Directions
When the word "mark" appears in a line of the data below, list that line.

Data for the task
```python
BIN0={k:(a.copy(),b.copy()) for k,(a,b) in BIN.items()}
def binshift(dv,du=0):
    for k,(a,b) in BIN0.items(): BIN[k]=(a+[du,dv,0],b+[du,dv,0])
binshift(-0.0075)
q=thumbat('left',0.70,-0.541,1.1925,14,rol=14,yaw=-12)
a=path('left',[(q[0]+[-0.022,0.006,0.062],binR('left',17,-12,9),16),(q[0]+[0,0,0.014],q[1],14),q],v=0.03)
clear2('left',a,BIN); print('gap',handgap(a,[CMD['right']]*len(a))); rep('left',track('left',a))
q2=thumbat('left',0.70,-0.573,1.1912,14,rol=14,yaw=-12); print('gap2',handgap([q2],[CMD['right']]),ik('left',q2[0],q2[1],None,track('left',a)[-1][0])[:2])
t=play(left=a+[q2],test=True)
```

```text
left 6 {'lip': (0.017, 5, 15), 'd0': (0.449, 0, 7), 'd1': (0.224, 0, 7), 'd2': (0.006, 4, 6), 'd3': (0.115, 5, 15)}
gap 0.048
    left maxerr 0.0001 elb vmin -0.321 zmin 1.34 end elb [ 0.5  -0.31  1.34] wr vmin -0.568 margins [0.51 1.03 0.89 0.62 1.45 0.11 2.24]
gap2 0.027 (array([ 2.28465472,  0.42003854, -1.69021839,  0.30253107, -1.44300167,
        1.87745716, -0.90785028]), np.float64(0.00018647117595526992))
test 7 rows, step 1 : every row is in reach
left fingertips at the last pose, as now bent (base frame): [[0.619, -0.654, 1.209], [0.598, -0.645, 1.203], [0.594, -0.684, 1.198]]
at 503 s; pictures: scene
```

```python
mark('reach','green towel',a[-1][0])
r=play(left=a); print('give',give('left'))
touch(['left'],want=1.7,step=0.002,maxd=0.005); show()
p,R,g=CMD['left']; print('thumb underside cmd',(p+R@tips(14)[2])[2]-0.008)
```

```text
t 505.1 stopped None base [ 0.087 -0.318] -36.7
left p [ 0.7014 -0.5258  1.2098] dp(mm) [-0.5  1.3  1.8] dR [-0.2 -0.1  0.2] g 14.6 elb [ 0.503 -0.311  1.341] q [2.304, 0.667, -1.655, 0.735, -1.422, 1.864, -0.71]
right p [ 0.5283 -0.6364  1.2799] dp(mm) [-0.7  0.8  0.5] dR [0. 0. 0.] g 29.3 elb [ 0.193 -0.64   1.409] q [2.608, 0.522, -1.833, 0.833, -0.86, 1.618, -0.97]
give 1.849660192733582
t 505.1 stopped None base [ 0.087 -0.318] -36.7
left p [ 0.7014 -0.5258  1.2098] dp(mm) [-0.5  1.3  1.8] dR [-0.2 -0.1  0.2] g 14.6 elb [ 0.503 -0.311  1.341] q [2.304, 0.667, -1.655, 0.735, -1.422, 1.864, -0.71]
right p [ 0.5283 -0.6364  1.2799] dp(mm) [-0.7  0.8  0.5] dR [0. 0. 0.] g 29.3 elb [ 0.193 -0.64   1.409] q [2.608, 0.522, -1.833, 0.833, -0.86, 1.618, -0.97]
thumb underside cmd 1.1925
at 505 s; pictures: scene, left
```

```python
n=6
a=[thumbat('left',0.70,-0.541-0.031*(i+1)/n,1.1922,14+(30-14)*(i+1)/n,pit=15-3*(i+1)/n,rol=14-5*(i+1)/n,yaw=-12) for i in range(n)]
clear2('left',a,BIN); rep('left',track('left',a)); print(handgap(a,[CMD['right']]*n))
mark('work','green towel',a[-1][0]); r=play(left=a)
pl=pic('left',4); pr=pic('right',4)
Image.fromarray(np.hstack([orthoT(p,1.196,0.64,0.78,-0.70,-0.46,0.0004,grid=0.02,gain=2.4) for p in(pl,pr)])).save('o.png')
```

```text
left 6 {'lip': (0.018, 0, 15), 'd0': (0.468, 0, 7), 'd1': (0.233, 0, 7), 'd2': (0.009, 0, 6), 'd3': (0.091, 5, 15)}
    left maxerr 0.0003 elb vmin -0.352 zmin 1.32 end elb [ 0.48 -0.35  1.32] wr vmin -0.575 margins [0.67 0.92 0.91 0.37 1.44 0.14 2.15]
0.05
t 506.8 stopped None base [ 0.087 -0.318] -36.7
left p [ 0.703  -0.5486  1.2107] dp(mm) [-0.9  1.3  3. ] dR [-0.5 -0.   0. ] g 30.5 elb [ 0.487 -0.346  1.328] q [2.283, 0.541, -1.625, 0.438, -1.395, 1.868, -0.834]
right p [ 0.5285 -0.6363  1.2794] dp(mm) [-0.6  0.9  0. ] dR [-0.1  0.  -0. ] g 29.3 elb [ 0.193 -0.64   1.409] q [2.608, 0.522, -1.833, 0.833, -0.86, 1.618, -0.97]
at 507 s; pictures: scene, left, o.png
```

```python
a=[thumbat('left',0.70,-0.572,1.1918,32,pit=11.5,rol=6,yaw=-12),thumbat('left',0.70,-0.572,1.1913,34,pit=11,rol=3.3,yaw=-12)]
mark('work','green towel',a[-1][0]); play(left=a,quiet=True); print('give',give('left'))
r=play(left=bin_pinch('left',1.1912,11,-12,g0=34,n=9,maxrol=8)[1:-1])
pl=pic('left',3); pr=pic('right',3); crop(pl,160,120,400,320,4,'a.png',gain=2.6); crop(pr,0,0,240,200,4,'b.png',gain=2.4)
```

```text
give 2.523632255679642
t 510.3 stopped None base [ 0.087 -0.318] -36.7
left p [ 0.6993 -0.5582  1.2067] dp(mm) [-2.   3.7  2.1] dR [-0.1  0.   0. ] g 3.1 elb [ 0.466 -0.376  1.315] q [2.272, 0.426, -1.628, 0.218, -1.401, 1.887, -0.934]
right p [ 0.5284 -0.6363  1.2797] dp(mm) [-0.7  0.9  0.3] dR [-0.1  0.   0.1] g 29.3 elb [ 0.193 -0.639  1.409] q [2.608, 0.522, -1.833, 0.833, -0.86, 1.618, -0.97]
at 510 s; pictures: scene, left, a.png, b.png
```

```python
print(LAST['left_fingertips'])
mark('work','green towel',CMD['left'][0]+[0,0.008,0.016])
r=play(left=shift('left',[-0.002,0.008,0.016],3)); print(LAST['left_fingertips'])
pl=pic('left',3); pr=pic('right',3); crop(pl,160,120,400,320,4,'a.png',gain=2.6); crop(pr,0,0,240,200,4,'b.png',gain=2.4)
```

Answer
mark('reach','green towel',a[-1][0])
mark('work','green towel',a[-1][0]); r=play(left=a)
mark('work','green towel',a[-1][0]); play(left=a,quiet=True); print('give',give('left'))
mark('work','green towel',CMD['left'][0]+[0,0.008,0.016])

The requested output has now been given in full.